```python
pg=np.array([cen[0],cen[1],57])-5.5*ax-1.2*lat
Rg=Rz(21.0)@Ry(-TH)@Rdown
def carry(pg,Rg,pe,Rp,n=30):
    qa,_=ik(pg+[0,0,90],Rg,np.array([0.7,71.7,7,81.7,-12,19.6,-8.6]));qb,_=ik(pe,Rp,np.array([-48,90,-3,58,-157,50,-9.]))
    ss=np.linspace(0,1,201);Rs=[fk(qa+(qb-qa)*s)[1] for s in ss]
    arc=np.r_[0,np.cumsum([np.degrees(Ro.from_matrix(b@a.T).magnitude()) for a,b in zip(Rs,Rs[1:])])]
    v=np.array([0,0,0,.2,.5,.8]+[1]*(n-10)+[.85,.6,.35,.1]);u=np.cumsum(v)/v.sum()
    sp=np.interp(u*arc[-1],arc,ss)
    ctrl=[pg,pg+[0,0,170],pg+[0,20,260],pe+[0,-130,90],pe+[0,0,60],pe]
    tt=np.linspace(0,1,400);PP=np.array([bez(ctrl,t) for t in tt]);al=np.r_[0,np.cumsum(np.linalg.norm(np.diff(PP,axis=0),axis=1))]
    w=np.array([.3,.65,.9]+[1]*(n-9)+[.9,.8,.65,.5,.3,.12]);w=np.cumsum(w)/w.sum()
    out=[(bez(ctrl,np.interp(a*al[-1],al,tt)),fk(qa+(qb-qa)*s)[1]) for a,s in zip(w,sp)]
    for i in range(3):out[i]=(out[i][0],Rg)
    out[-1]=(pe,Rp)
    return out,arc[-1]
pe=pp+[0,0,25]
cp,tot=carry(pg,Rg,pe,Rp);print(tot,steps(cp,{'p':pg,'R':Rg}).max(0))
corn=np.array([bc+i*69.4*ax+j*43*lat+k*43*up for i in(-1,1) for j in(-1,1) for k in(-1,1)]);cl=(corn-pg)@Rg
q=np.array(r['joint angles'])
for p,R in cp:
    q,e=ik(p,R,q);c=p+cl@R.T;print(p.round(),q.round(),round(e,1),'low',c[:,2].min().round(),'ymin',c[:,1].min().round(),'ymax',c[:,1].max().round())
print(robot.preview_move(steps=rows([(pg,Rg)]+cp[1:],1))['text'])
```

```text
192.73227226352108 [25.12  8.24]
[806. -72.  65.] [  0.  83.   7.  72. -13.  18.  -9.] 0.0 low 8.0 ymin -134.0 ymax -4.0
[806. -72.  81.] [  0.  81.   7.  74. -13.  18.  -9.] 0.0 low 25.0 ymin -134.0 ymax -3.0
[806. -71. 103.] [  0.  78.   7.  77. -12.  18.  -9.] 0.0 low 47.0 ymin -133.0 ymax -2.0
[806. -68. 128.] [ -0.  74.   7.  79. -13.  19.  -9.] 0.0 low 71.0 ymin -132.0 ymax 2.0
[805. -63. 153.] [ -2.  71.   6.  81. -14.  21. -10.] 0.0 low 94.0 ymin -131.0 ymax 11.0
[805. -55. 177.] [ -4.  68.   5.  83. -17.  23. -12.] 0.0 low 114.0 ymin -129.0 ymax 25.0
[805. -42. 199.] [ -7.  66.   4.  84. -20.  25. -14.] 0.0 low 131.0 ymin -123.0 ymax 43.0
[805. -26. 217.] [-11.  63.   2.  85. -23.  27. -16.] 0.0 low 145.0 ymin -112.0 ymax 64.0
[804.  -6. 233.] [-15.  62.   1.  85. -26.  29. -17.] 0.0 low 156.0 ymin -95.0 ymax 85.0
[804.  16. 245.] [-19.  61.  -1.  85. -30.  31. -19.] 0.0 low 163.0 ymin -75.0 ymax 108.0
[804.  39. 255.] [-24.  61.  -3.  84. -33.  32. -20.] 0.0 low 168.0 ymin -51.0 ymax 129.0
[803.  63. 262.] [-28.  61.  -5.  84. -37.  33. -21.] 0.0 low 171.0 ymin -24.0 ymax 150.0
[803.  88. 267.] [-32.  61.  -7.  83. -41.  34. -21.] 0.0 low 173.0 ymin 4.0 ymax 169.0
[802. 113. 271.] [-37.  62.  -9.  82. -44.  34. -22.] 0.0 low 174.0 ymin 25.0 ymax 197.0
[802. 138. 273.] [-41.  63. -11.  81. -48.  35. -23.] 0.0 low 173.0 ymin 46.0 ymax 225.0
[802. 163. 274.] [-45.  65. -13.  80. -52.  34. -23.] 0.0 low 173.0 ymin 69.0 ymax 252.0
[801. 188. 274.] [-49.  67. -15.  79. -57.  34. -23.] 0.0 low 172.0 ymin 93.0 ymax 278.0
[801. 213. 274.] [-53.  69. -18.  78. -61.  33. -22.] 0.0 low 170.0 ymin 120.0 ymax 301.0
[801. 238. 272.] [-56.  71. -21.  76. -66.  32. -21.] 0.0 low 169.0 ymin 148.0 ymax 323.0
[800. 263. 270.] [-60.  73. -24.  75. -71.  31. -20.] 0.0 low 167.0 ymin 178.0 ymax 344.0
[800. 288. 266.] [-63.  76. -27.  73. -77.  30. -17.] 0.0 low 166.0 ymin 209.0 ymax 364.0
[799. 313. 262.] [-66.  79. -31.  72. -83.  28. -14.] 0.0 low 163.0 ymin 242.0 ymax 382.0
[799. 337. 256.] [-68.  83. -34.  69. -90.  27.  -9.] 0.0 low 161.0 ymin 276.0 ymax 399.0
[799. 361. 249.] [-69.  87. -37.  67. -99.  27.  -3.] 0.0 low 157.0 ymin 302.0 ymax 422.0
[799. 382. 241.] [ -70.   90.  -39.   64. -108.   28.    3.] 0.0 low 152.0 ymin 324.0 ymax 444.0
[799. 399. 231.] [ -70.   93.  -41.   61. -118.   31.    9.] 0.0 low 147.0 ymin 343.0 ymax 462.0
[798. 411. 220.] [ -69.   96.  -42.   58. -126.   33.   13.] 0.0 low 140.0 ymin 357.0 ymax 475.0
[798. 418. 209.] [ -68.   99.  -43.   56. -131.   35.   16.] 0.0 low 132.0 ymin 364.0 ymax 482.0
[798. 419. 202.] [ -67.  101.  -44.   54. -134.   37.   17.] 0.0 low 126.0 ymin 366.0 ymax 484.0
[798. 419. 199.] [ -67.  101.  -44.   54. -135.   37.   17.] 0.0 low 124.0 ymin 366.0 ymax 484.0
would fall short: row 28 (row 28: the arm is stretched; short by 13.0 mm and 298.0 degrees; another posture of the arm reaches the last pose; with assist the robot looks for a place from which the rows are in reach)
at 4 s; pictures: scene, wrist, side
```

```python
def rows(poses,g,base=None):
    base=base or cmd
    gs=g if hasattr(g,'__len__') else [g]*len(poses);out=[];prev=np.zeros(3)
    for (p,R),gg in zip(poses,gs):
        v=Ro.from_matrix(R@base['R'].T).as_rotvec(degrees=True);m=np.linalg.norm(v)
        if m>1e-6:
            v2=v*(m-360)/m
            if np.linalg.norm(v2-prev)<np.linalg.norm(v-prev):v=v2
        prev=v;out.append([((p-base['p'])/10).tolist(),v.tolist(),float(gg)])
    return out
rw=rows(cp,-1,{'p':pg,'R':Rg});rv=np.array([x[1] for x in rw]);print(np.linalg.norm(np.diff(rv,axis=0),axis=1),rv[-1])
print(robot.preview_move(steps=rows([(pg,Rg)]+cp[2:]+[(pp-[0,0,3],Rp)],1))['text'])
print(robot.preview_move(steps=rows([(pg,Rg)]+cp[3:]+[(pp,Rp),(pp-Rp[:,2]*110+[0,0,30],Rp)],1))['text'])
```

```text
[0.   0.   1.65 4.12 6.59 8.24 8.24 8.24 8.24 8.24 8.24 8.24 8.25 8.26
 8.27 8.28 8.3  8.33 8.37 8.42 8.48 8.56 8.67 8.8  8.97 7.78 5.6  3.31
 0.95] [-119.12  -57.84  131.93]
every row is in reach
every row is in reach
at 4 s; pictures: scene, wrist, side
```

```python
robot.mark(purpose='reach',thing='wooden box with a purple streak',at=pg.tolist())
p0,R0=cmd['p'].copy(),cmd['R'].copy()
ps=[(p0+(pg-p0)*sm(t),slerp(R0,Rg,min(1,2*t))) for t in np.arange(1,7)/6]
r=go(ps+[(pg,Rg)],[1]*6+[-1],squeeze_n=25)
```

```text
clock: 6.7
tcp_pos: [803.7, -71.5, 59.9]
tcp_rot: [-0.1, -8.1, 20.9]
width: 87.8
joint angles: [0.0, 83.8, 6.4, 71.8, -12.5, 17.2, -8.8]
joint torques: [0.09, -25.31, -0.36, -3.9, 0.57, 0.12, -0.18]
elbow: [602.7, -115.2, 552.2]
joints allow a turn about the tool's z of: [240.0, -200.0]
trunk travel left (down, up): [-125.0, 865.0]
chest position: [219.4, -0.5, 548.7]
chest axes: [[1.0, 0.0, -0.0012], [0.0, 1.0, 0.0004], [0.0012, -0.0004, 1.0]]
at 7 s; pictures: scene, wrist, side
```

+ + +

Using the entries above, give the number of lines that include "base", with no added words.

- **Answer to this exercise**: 4